Because the second Maldivian island outpost of visionary brand Soneva is The Maldives of your wildest dreams. Life unfurls in a blissful haze of hammock lounging, water sports, scuba diving on coral reefs, spa days, yoga shalas and dolphin cruises. Cute dining spots around the lagoon, castaway picnics, garden lunches and cooking classes are part of the magic.
Set the scene
Soneva Jani is an unreal world where children and adults trail about the jungly interior on push bikes, hang in hammocks on Robinson Crusoe beaches, throw themselves down slides, splash about on technicolor reefs and watch dolphins race through iridescent waters.
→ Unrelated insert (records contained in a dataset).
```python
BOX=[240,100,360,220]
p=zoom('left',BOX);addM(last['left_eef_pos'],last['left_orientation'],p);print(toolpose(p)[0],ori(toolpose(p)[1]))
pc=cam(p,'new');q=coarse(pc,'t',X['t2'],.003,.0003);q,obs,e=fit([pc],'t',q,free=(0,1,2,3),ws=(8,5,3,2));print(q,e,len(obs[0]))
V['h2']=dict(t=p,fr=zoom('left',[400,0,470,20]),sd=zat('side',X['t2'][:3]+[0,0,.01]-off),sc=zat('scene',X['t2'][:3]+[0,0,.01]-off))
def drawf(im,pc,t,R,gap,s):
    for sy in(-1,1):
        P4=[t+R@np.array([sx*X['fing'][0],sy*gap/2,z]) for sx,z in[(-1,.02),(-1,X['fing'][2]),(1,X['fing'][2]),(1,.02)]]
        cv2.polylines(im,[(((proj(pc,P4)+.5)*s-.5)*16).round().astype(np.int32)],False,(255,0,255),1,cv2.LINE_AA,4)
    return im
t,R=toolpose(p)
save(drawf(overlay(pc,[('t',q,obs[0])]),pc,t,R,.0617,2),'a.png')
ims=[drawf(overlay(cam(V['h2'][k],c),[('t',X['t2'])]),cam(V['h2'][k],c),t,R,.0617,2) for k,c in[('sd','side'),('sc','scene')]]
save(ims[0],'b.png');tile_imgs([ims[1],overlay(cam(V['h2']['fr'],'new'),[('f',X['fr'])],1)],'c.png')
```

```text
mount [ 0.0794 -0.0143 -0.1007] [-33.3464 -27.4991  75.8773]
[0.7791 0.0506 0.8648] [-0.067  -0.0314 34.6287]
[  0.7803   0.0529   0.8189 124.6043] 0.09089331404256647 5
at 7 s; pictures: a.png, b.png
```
The drama and delight of the overwater villas, with their glass-bottomed floors and slides whooshing into the baby-blue lagoon, bring out the child in adults, as does the restaurant that comes with its own outdoor cinema, Director’s Cut. But it’s not just about embracing your inner child. There are many adult treats, from a cross-island smorgasbord of restaurant options to an incredible island spa.
The backstory
In 1995, Soneva Fushi, created by Sonu Shivdasani and Eva Malmström Shivdasani opened on the island of Kunfunadhoo, in the Maldives’ Baa Atoll, with 42 villas, introducing the first spa to the island nation. It started out under the resort brand Six Senses, but the Shivdasanis sold and split from Six Senses in 2012 to establish owner-operated Soneva, which has Soneva Fushi; Soneva Jani; a boat, Soneva in Aqua, all in the Maldives; and Soneva Kiri in Thailand. Everything at Soneva is thoughtfully created by owners Sonu and Eva Shivdasani. They live on Soneva Fushi, which explains why their investment is absolute, and the sense of familial intimacy and their conscientious values so pervasive.
The rooms
The fifty-one overwater villas with one to four bedrooms and private deck pools, some with waterslides into the lagoon, have retractable roofs for stargazing, just because. (The newest over-water villas on the north side are nicest.) Open-plan living spaces in timbers and whites, with purple-coral and sea-blue accents, have little portholes and glass bottoms for tropical fish viewing in the tropical lagoon. Seven new beachfront island villas offer private pools and expansive indoor-outdoor living spaces and range from one to four bedrooms.
The area
A 150-acre island on the fringe of the Medhufaru lagoon in the Noonu Atoll, blanketed in verdant foliage and ringed with neon-white beach. The unreal swatch of cornflower sky, racing green jungle and baby blue water, marshmallowy white sands, and technicolour reefs, along with the calming fragrance of sun-warmed pandan leaves, is wellbeing in essence. This is a place where nature calls you to return to yourself, and your shoes disappear into a canvas bag on arrival, not to be seen till you leave. Take a 40-minute seaplane flight from Malé, a 60-minute speedboat ride from Soneva Fushi, or a half-day cruise from Soneva Fushi onboard Soneva in Aqua.
The service
Warm, welcoming and friendly whilst being efficient and attentive. Butlers are split between villas and zoom around on buggies, delivering guests between activities, restaurants and spa appointments, and communicating with you via Whatsapp.
Food and drink
Barn-like The Gathering, on the north side, is an overwater barn of multiple restaurants, a library and a wine cellar. A cross-island restaurant smorgasbord includes Overseas by Mathias Dahlgren, an organic garden-set idyll So Organic, and a rotation of diverse visiting chefs (this year’s includes Tom Aikens to Jane Alty, co-owner of Peckham Thai street food hero The Begging Bowl). The extensive gardens supply a quantity of fruits, vegetables and herbs to the various restaurants.
Spa and wellbeing
On the eastern flank of Soneva Jani, where green turtles return to lay eggs between the mangroves and the gentle surf, the three-level Island Spa skims above the treeline like a vast elongated tree house. Thick-walled egg-shaped treatment rooms linked by walkways float towards a yoga shala topped with a meditation platform, their facades coated with timber tiles curved like lizards’ scales.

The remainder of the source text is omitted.